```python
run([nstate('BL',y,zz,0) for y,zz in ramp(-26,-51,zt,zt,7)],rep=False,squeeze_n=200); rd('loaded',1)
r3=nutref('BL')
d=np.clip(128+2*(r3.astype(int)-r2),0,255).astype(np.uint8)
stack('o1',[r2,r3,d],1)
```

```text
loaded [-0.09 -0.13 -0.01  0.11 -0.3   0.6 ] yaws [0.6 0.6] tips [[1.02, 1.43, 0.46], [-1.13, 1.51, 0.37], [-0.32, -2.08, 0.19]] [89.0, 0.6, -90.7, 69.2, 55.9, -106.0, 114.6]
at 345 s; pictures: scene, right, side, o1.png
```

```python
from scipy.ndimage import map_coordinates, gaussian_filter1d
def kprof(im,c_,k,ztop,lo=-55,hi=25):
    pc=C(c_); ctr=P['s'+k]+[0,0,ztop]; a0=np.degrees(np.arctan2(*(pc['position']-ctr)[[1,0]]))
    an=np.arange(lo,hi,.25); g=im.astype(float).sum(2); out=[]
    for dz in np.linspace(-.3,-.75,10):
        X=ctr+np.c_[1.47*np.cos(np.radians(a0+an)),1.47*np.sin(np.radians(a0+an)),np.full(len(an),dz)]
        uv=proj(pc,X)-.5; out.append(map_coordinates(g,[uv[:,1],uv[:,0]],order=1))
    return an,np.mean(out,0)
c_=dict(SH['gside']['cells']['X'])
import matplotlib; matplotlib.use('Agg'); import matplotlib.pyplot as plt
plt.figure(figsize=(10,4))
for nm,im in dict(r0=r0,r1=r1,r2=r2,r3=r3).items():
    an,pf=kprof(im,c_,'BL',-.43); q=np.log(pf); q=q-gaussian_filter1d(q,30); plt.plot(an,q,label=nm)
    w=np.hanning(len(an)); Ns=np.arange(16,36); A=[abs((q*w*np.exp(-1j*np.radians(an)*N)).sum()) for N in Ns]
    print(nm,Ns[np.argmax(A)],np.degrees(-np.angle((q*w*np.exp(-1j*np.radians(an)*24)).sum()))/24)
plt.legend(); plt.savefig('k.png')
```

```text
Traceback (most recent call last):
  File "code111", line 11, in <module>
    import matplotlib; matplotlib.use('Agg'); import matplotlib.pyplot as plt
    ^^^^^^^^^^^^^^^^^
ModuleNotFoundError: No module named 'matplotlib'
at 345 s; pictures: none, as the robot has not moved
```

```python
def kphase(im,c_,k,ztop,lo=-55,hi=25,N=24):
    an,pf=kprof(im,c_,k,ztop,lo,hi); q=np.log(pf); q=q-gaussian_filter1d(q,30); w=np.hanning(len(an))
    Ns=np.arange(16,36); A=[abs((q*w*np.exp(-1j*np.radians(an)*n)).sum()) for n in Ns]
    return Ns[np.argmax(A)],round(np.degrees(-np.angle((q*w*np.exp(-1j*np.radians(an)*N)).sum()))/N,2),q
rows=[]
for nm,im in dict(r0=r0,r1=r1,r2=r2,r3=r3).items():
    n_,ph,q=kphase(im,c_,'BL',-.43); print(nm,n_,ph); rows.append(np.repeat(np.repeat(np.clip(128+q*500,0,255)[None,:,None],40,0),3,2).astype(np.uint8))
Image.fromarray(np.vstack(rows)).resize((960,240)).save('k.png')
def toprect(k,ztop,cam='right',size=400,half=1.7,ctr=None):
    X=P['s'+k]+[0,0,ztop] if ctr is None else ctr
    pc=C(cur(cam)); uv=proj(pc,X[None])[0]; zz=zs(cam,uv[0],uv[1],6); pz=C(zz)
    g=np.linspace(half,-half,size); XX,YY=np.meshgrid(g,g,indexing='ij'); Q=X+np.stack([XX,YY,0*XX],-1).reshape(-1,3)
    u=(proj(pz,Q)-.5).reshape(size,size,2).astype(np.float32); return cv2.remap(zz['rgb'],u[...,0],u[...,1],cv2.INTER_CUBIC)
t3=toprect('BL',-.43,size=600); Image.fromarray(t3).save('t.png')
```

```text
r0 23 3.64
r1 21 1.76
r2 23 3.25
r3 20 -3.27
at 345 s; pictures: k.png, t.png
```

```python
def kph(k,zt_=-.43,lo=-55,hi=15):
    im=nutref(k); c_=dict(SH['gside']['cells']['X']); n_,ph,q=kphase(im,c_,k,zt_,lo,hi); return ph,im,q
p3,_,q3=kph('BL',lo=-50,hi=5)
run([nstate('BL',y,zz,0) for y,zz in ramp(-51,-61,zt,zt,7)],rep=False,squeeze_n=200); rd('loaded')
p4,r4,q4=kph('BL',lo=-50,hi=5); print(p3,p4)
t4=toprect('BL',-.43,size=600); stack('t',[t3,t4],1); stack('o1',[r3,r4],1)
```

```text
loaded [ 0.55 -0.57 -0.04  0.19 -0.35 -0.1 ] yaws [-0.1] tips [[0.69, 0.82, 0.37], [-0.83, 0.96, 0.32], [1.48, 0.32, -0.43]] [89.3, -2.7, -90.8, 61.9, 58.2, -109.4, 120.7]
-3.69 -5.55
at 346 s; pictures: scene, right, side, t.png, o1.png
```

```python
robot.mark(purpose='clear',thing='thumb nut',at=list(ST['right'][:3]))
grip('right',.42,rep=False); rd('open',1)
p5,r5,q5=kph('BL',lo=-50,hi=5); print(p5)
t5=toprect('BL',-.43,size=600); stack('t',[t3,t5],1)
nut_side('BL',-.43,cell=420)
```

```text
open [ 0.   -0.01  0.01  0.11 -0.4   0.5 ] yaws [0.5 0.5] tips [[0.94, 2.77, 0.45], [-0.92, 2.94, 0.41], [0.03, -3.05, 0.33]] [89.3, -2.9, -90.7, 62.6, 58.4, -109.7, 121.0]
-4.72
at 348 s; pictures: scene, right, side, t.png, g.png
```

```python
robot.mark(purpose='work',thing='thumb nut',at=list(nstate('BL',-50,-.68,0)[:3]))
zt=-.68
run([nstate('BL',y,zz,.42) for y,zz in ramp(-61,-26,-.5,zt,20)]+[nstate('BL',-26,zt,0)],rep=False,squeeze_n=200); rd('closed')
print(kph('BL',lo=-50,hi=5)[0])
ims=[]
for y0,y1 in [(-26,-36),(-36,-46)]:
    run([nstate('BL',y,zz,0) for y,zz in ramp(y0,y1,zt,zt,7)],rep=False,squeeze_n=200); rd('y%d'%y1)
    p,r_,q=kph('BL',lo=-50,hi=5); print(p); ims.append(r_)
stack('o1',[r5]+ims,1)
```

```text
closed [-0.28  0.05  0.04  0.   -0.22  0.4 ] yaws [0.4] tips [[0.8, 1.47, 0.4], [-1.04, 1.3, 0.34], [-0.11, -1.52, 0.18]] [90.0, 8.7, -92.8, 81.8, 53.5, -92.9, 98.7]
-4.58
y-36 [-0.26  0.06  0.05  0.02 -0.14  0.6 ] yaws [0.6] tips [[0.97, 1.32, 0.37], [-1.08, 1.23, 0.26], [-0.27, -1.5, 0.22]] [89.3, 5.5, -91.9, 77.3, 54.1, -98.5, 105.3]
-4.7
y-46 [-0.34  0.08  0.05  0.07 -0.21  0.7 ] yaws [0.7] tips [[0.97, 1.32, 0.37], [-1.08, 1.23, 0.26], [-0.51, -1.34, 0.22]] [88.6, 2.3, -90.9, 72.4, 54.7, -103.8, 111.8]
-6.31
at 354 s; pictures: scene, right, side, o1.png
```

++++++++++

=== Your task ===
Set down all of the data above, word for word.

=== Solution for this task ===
```python
run([nstate('BL',y,zz,0) for y,zz in ramp(-26,-51,zt,zt,7)],rep=False,squeeze_n=200); rd('loaded',1)
r3=nutref('BL')
d=np.clip(128+2*(r3.astype(int)-r2),0,255).astype(np.uint8)
stack('o1',[r2,r3,d],1)
```

```text
loaded [-0.09 -0.13 -0.01  0.11 -0.3   0.6 ] yaws [0.6 0.6] tips [[1.02, 1.43, 0.46], [-1.13, 1.51, 0.37], [-0.32, -2.08, 0.19]] [89.0, 0.6, -90.7, 69.2, 55.9, -106.0, 114.6]
at 345 s; pictures: scene, right, side, o1.png
```

```python
from scipy.ndimage import map_coordinates, gaussian_filter1d
def kprof(im,c_,k,ztop,lo=-55,hi=25):
    pc=C(c_); ctr=P['s'+k]+[0,0,ztop]; a0=np.degrees(np.arctan2(*(pc['position']-ctr)[[1,0]]))
    an=np.arange(lo,hi,.25); g=im.astype(float).sum(2); out=[]
    for dz in np.linspace(-.3,-.75,10):
        X=ctr+np.c_[1.47*np.cos(np.radians(a0+an)),1.47*np.sin(np.radians(a0+an)),np.full(len(an),dz)]
        uv=proj(pc,X)-.5; out.append(map_coordinates(g,[uv[:,1],uv[:,0]],order=1))
    return an,np.mean(out,0)
c_=dict(SH['gside']['cells']['X'])
import matplotlib; matplotlib.use('Agg'); import matplotlib.pyplot as plt
plt.figure(figsize=(10,4))
for nm,im in dict(r0=r0,r1=r1,r2=r2,r3=r3).items():
    an,pf=kprof(im,c_,'BL',-.43); q=np.log(pf); q=q-gaussian_filter1d(q,30); plt.plot(an,q,label=nm)
    w=np.hanning(len(an)); Ns=np.arange(16,36); A=[abs((q*w*np.exp(-1j*np.radians(an)*N)).sum()) for N in Ns]
    print(nm,Ns[np.argmax(A)],np.degrees(-np.angle((q*w*np.exp(-1j*np.radians(an)*24)).sum()))/24)
plt.legend(); plt.savefig('k.png')
```

```text
Traceback (most recent call last):
  File "code111", line 11, in <module>
    import matplotlib; matplotlib.use('Agg'); import matplotlib.pyplot as plt
    ^^^^^^^^^^^^^^^^^
ModuleNotFoundError: No module named 'matplotlib'
at 345 s; pictures: none, as the robot has not moved
```

```python
def kphase(im,c_,k,ztop,lo=-55,hi=25,N=24):
    an,pf=kprof(im,c_,k,ztop,lo,hi); q=np.log(pf); q=q-gaussian_filter1d(q,30); w=np.hanning(len(an))
    Ns=np.arange(16,36); A=[abs((q*w*np.exp(-1j*np.radians(an)*n)).sum()) for n in Ns]
    return Ns[np.argmax(A)],round(np.degrees(-np.angle((q*w*np.exp(-1j*np.radians(an)*N)).sum()))/N,2),q
rows=[]
for nm,im in dict(r0=r0,r1=r1,r2=r2,r3=r3).items():
    n_,ph,q=kphase(im,c_,'BL',-.43); print(nm,n_,ph); rows.append(np.repeat(np.repeat(np.clip(128+q*500,0,255)[None,:,None],40,0),3,2).astype(np.uint8))
Image.fromarray(np.vstack(rows)).resize((960,240)).save('k.png')
def toprect(k,ztop,cam='right',size=400,half=1.7,ctr=None):
    X=P['s'+k]+[0,0,ztop] if ctr is None else ctr
    pc=C(cur(cam)); uv=proj(pc,X[None])[0]; zz=zs(cam,uv[0],uv[1],6); pz=C(zz)
    g=np.linspace(half,-half,size); XX,YY=np.meshgrid(g,g,indexing='ij'); Q=X+np.stack([XX,YY,0*XX],-1).reshape(-1,3)
    u=(proj(pz,Q)-.5).reshape(size,size,2).astype(np.float32); return cv2.remap(zz['rgb'],u[...,0],u[...,1],cv2.INTER_CUBIC)
t3=toprect('BL',-.43,size=600); Image.fromarray(t3).save('t.png')
```

```text
r0 23 3.64
r1 21 1.76
r2 23 3.25
r3 20 -3.27
at 345 s; pictures: k.png, t.png
```

```python
def kph(k,zt_=-.43,lo=-55,hi=15):
    im=nutref(k); c_=dict(SH['gside']['cells']['X']); n_,ph,q=kphase(im,c_,k,zt_,lo,hi); return ph,im,q
p3,_,q3=kph('BL',lo=-50,hi=5)
run([nstate('BL',y,zz,0) for y,zz in ramp(-51,-61,zt,zt,7)],rep=False,squeeze_n=200); rd('loaded')
p4,r4,q4=kph('BL',lo=-50,hi=5); print(p3,p4)
t4=toprect('BL',-.43,size=600); stack('t',[t3,t4],1); stack('o1',[r3,r4],1)
```

```text
loaded [ 0.55 -0.57 -0.04  0.19 -0.35 -0.1 ] yaws [-0.1] tips [[0.69, 0.82, 0.37], [-0.83, 0.96, 0.32], [1.48, 0.32, -0.43]] [89.3, -2.7, -90.8, 61.9, 58.2, -109.4, 120.7]
-3.69 -5.55
at 346 s; pictures: scene, right, side, t.png, o1.png
```

```python
robot.mark(purpose='clear',thing='thumb nut',at=list(ST['right'][:3]))
grip('right',.42,rep=False); rd('open',1)
p5,r5,q5=kph('BL',lo=-50,hi=5); print(p5)
t5=toprect('BL',-.43,size=600); stack('t',[t3,t5],1)
nut_side('BL',-.43,cell=420)
```

```text
open [ 0.   -0.01  0.01  0.11 -0.4   0.5 ] yaws [0.5 0.5] tips [[0.94, 2.77, 0.45], [-0.92, 2.94, 0.41], [0.03, -3.05, 0.33]] [89.3, -2.9, -90.7, 62.6, 58.4, -109.7, 121.0]
-4.72
at 348 s; pictures: scene, right, side, t.png, g.png
```

```python
robot.mark(purpose='work',thing='thumb nut',at=list(nstate('BL',-50,-.68,0)[:3]))
zt=-.68
run([nstate('BL',y,zz,.42) for y,zz in ramp(-61,-26,-.5,zt,20)]+[nstate('BL',-26,zt,0)],rep=False,squeeze_n=200); rd('closed')
print(kph('BL',lo=-50,hi=5)[0])
ims=[]
for y0,y1 in [(-26,-36),(-36,-46)]:
    run([nstate('BL',y,zz,0) for y,zz in ramp(y0,y1,zt,zt,7)],rep=False,squeeze_n=200); rd('y%d'%y1)
    p,r_,q=kph('BL',lo=-50,hi=5); print(p); ims.append(r_)
stack('o1',[r5]+ims,1)
```

```text
closed [-0.28  0.05  0.04  0.   -0.22  0.4 ] yaws [0.4] tips [[0.8, 1.47, 0.4], [-1.04, 1.3, 0.34], [-0.11, -1.52, 0.18]] [90.0, 8.7, -92.8, 81.8, 53.5, -92.9, 98.7]
-4.58
y-36 [-0.26  0.06  0.05  0.02 -0.14  0.6 ] yaws [0.6] tips [[0.97, 1.32, 0.37], [-1.08, 1.23, 0.26], [-0.27, -1.5, 0.22]] [89.3, 5.5, -91.9, 77.3, 54.1, -98.5, 105.3]
-4.7
y-46 [-0.34  0.08  0.05  0.07 -0.21  0.7 ] yaws [0.7] tips [[0.97, 1.32, 0.37], [-1.08, 1.23, 0.26], [-0.51, -1.34, 0.22]] [88.6, 2.3, -90.9, 72.4, 54.7, -103.8, 111.8]
-6.31
at 354 s; pictures: scene, right, side, o1.png
```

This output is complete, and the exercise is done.